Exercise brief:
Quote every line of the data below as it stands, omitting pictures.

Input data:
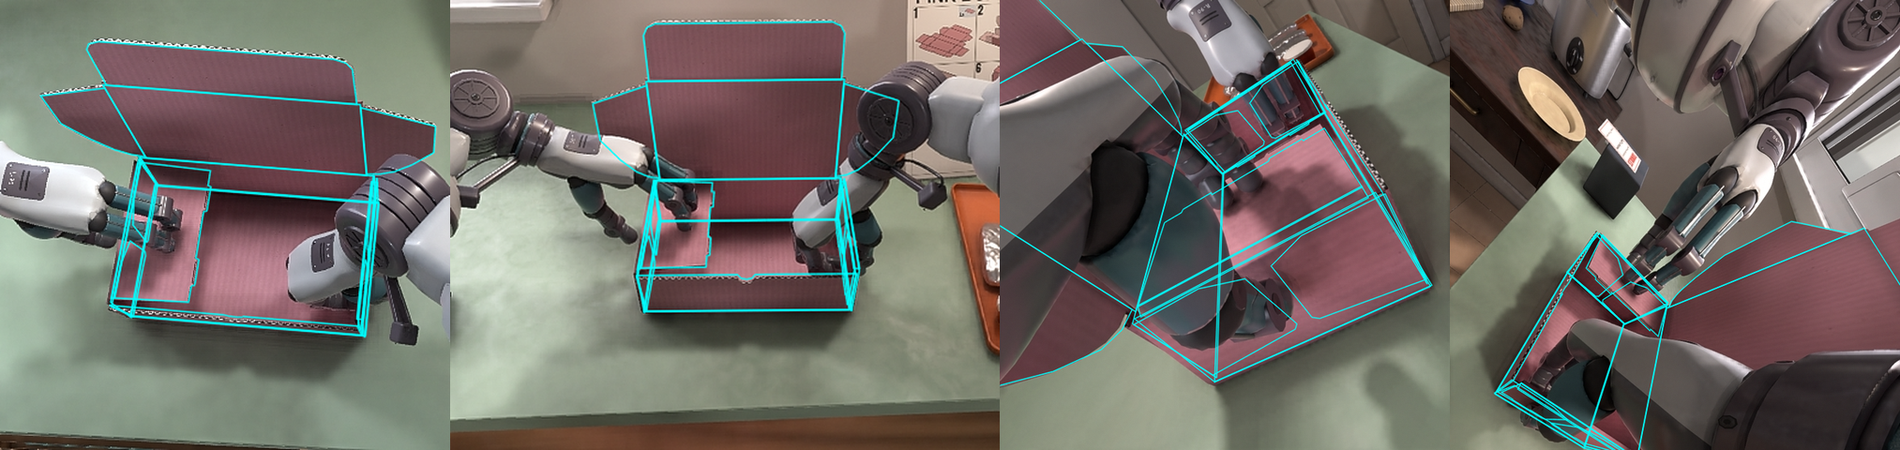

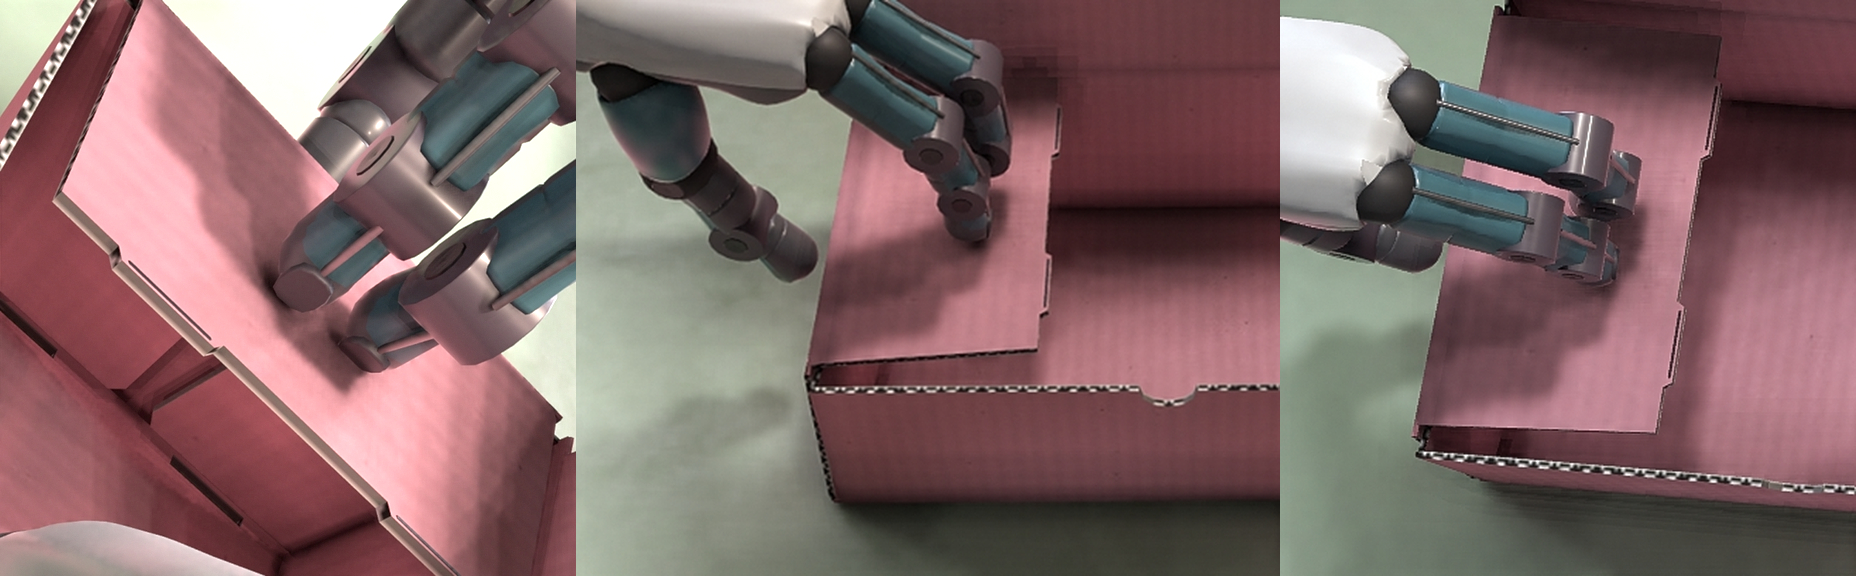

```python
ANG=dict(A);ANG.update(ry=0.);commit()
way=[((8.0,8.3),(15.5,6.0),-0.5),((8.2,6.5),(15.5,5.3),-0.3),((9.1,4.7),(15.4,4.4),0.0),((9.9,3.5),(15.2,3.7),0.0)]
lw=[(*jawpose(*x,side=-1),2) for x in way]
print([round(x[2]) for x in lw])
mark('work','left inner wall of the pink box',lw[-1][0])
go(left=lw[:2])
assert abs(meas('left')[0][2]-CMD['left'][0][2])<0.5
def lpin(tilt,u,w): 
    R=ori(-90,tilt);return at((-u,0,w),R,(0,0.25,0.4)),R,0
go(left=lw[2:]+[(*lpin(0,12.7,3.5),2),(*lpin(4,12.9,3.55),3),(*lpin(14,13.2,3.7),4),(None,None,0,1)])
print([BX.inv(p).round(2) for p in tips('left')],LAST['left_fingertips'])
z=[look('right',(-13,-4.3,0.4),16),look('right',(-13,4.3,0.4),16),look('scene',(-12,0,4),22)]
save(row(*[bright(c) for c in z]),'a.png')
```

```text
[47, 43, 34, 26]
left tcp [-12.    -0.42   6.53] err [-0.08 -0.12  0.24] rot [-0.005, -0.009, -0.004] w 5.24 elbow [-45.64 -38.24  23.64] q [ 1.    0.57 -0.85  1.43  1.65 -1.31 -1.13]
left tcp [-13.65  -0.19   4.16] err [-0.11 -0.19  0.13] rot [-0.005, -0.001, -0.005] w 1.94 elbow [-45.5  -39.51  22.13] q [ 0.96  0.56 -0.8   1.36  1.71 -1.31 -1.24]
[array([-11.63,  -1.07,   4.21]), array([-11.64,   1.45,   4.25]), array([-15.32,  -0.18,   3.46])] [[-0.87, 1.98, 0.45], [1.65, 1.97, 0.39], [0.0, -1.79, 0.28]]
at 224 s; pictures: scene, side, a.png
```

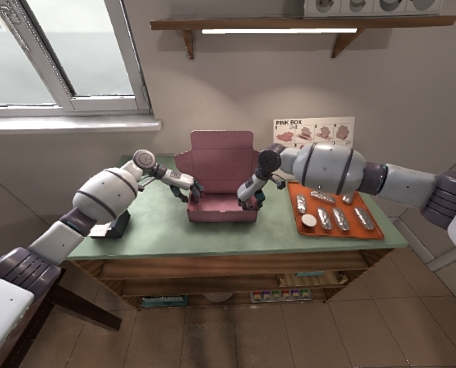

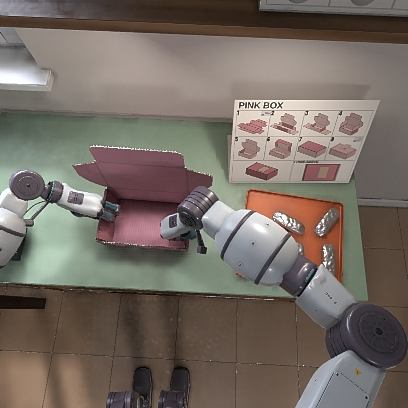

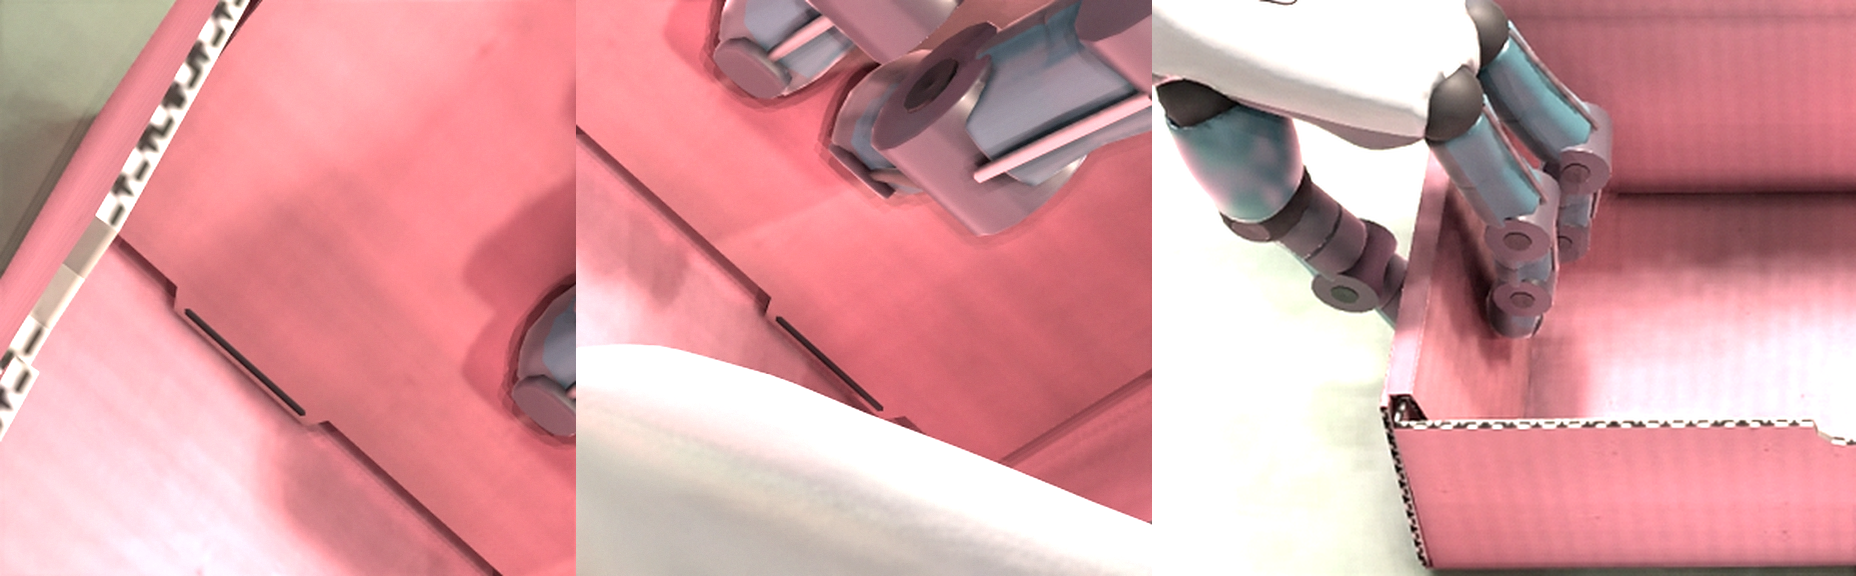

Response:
```python
ANG=dict(A);ANG.update(ry=0.);commit()
way=[((8.0,8.3),(15.5,6.0),-0.5),((8.2,6.5),(15.5,5.3),-0.3),((9.1,4.7),(15.4,4.4),0.0),((9.9,3.5),(15.2,3.7),0.0)]
lw=[(*jawpose(*x,side=-1),2) for x in way]
print([round(x[2]) for x in lw])
mark('work','left inner wall of the pink box',lw[-1][0])
go(left=lw[:2])
assert abs(meas('left')[0][2]-CMD['left'][0][2])<0.5
def lpin(tilt,u,w): 
    R=ori(-90,tilt);return at((-u,0,w),R,(0,0.25,0.4)),R,0
go(left=lw[2:]+[(*lpin(0,12.7,3.5),2),(*lpin(4,12.9,3.55),3),(*lpin(14,13.2,3.7),4),(None,None,0,1)])
print([BX.inv(p).round(2) for p in tips('left')],LAST['left_fingertips'])
z=[look('right',(-13,-4.3,0.4),16),look('right',(-13,4.3,0.4),16),look('scene',(-12,0,4),22)]
save(row(*[bright(c) for c in z]),'a.png')
```

```text
[47, 43, 34, 26]
left tcp [-12.    -0.42   6.53] err [-0.08 -0.12  0.24] rot [-0.005, -0.009, -0.004] w 5.24 elbow [-45.64 -38.24  23.64] q [ 1.    0.57 -0.85  1.43  1.65 -1.31 -1.13]
left tcp [-13.65  -0.19   4.16] err [-0.11 -0.19  0.13] rot [-0.005, -0.001, -0.005] w 1.94 elbow [-45.5  -39.51  22.13] q [ 0.96  0.56 -0.8   1.36  1.71 -1.31 -1.24]
[array([-11.63,  -1.07,   4.21]), array([-11.64,   1.45,   4.25]), array([-15.32,  -0.18,   3.46])] [[-0.87, 1.98, 0.45], [1.65, 1.97, 0.39], [0.0, -1.79, 0.28]]
at 224 s; pictures: scene, side, a.png
```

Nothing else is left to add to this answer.